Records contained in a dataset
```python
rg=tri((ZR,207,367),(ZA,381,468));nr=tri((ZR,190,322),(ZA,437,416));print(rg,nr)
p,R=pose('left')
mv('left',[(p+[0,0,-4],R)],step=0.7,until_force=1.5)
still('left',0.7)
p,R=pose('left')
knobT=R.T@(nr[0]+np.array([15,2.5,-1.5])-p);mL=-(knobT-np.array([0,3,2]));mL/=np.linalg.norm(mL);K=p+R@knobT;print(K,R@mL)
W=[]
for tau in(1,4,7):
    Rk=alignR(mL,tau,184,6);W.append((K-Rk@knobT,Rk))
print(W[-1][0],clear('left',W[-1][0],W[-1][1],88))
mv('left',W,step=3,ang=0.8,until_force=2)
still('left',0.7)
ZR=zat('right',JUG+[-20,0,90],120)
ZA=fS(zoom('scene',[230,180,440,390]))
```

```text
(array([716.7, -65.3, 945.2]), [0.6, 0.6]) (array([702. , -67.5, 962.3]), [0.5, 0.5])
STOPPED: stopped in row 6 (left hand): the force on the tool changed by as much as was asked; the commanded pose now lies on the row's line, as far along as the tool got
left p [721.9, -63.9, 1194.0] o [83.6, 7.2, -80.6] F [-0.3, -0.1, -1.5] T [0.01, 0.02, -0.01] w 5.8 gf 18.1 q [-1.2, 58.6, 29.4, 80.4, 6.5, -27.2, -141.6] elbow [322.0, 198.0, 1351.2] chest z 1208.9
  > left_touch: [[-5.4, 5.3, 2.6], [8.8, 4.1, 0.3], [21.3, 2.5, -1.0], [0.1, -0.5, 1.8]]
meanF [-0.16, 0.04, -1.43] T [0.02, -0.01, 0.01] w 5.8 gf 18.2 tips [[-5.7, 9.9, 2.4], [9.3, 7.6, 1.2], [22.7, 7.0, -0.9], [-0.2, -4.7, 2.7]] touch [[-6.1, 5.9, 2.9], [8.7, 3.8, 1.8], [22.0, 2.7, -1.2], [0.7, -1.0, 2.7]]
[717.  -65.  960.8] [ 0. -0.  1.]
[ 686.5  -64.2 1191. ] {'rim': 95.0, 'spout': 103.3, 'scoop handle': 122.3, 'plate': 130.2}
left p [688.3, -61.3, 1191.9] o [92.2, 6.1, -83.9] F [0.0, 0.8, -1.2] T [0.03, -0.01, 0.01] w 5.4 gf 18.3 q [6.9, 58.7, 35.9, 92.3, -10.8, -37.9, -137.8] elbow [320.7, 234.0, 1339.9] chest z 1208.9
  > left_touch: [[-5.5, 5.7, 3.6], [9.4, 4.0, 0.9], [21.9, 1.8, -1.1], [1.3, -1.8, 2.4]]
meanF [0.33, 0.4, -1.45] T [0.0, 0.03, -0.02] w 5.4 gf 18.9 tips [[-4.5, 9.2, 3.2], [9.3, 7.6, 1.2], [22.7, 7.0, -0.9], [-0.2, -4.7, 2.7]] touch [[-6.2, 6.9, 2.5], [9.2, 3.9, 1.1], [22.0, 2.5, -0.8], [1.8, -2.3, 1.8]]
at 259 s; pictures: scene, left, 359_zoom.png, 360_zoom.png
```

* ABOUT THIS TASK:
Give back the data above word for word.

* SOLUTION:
```python
rg=tri((ZR,207,367),(ZA,381,468));nr=tri((ZR,190,322),(ZA,437,416));print(rg,nr)
p,R=pose('left')
mv('left',[(p+[0,0,-4],R)],step=0.7,until_force=1.5)
still('left',0.7)
p,R=pose('left')
knobT=R.T@(nr[0]+np.array([15,2.5,-1.5])-p);mL=-(knobT-np.array([0,3,2]));mL/=np.linalg.norm(mL);K=p+R@knobT;print(K,R@mL)
W=[]
for tau in(1,4,7):
    Rk=alignR(mL,tau,184,6);W.append((K-Rk@knobT,Rk))
print(W[-1][0],clear('left',W[-1][0],W[-1][1],88))
mv('left',W,step=3,ang=0.8,until_force=2)
still('left',0.7)
ZR=zat('right',JUG+[-20,0,90],120)
ZA=fS(zoom('scene',[230,180,440,390]))
```

```text
(array([716.7, -65.3, 945.2]), [0.6, 0.6]) (array([702. , -67.5, 962.3]), [0.5, 0.5])
STOPPED: stopped in row 6 (left hand): the force on the tool changed by as much as was asked; the commanded pose now lies on the row's line, as far along as the tool got
left p [721.9, -63.9, 1194.0] o [83.6, 7.2, -80.6] F [-0.3, -0.1, -1.5] T [0.01, 0.02, -0.01] w 5.8 gf 18.1 q [-1.2, 58.6, 29.4, 80.4, 6.5, -27.2, -141.6] elbow [322.0, 198.0, 1351.2] chest z 1208.9
  > left_touch: [[-5.4, 5.3, 2.6], [8.8, 4.1, 0.3], [21.3, 2.5, -1.0], [0.1, -0.5, 1.8]]
meanF [-0.16, 0.04, -1.43] T [0.02, -0.01, 0.01] w 5.8 gf 18.2 tips [[-5.7, 9.9, 2.4], [9.3, 7.6, 1.2], [22.7, 7.0, -0.9], [-0.2, -4.7, 2.7]] touch [[-6.1, 5.9, 2.9], [8.7, 3.8, 1.8], [22.0, 2.7, -1.2], [0.7, -1.0, 2.7]]
[717.  -65.  960.8] [ 0. -0.  1.]
[ 686.5  -64.2 1191. ] {'rim': 95.0, 'spout': 103.3, 'scoop handle': 122.3, 'plate': 130.2}
left p [688.3, -61.3, 1191.9] o [92.2, 6.1, -83.9] F [0.0, 0.8, -1.2] T [0.03, -0.01, 0.01] w 5.4 gf 18.3 q [6.9, 58.7, 35.9, 92.3, -10.8, -37.9, -137.8] elbow [320.7, 234.0, 1339.9] chest z 1208.9
  > left_touch: [[-5.5, 5.7, 3.6], [9.4, 4.0, 0.9], [21.9, 1.8, -1.1], [1.3, -1.8, 2.4]]
meanF [0.33, 0.4, -1.45] T [0.0, 0.03, -0.02] w 5.4 gf 18.9 tips [[-4.5, 9.2, 3.2], [9.3, 7.6, 1.2], [22.7, 7.0, -0.9], [-0.2, -4.7, 2.7]] touch [[-6.2, 6.9, 2.5], [9.2, 3.9, 1.1], [22.0, 2.5, -0.8], [1.8, -2.3, 1.8]]
at 259 s; pictures: scene, left, 359_zoom.png, 360_zoom.png
```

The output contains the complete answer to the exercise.